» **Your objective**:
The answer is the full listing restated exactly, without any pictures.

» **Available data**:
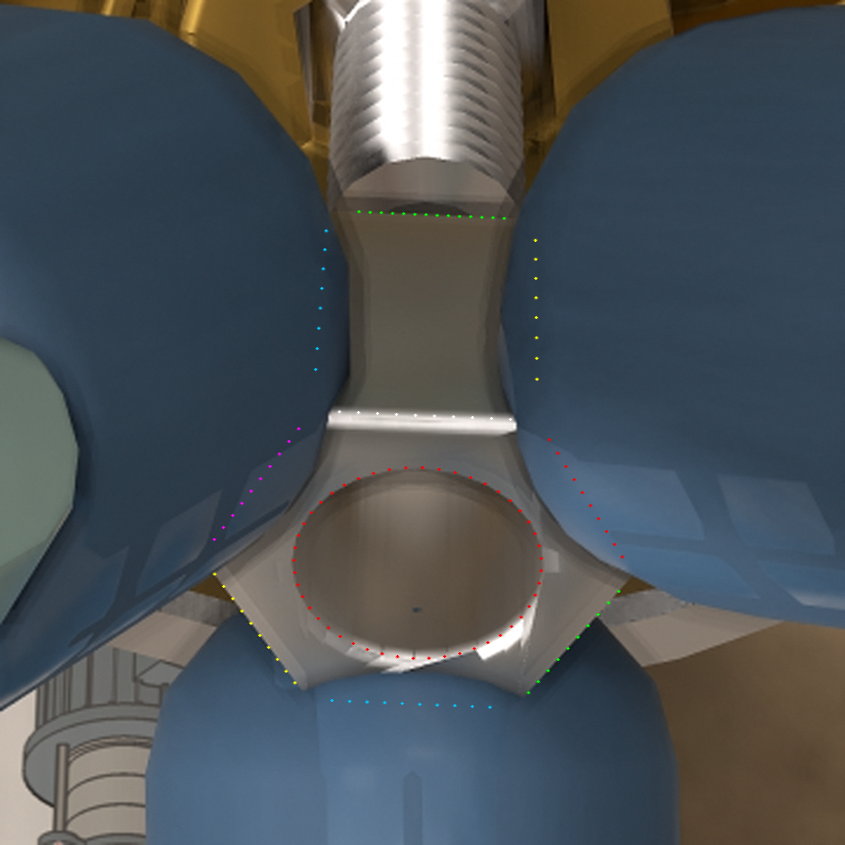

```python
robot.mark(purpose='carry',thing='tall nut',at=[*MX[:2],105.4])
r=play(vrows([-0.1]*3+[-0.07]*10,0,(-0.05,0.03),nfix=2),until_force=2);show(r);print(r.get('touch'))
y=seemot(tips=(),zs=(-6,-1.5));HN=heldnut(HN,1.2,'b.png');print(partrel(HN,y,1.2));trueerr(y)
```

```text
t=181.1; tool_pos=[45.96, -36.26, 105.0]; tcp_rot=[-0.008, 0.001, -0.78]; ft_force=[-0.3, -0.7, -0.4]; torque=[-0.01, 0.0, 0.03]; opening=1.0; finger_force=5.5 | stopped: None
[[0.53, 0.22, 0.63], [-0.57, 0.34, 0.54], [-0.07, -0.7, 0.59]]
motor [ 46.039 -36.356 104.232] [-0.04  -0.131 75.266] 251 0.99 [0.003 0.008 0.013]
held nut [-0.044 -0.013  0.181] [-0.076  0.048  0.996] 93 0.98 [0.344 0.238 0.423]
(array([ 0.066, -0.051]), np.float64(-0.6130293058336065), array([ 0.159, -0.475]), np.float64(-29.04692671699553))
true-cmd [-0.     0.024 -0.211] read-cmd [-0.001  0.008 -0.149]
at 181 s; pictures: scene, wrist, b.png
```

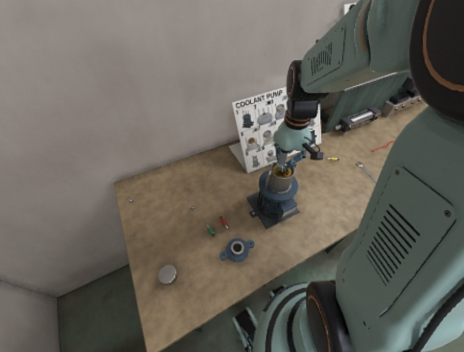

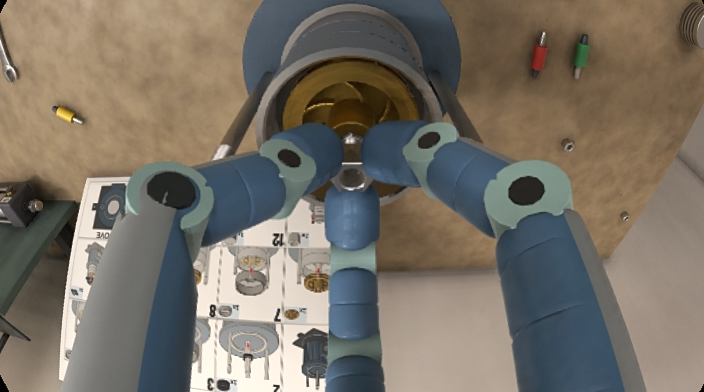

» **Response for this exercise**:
```python
robot.mark(purpose='carry',thing='tall nut',at=[*MX[:2],105.4])
r=play(vrows([-0.1]*3+[-0.07]*10,0,(-0.05,0.03),nfix=2),until_force=2);show(r);print(r.get('touch'))
y=seemot(tips=(),zs=(-6,-1.5));HN=heldnut(HN,1.2,'b.png');print(partrel(HN,y,1.2));trueerr(y)
```

```text
t=181.1; tool_pos=[45.96, -36.26, 105.0]; tcp_rot=[-0.008, 0.001, -0.78]; ft_force=[-0.3, -0.7, -0.4]; torque=[-0.01, 0.0, 0.03]; opening=1.0; finger_force=5.5 | stopped: None
[[0.53, 0.22, 0.63], [-0.57, 0.34, 0.54], [-0.07, -0.7, 0.59]]
motor [ 46.039 -36.356 104.232] [-0.04  -0.131 75.266] 251 0.99 [0.003 0.008 0.013]
held nut [-0.044 -0.013  0.181] [-0.076  0.048  0.996] 93 0.98 [0.344 0.238 0.423]
(array([ 0.066, -0.051]), np.float64(-0.6130293058336065), array([ 0.159, -0.475]), np.float64(-29.04692671699553))
true-cmd [-0.     0.024 -0.211] read-cmd [-0.001  0.008 -0.149]
at 181 s; pictures: scene, wrist, b.png
```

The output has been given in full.